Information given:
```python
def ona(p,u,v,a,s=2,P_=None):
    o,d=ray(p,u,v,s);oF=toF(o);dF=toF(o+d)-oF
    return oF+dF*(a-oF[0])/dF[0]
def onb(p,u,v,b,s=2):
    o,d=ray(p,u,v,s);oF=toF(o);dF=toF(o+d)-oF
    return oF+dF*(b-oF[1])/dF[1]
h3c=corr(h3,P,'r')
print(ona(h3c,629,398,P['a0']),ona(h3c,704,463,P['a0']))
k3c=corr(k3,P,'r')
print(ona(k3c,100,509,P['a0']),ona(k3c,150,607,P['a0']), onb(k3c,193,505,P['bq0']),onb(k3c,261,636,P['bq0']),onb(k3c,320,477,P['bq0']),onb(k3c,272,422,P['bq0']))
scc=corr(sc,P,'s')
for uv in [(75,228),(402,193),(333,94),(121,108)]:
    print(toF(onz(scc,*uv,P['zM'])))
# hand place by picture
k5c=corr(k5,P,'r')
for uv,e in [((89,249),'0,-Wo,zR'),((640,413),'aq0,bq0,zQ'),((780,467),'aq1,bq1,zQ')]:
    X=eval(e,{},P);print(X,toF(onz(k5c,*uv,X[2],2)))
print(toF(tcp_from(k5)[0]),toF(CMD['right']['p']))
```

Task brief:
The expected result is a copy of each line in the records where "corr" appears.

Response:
h3c=corr(h3,P,'r')
k3c=corr(k3,P,'r')
scc=corr(sc,P,'s')
k5c=corr(k5,P,'r')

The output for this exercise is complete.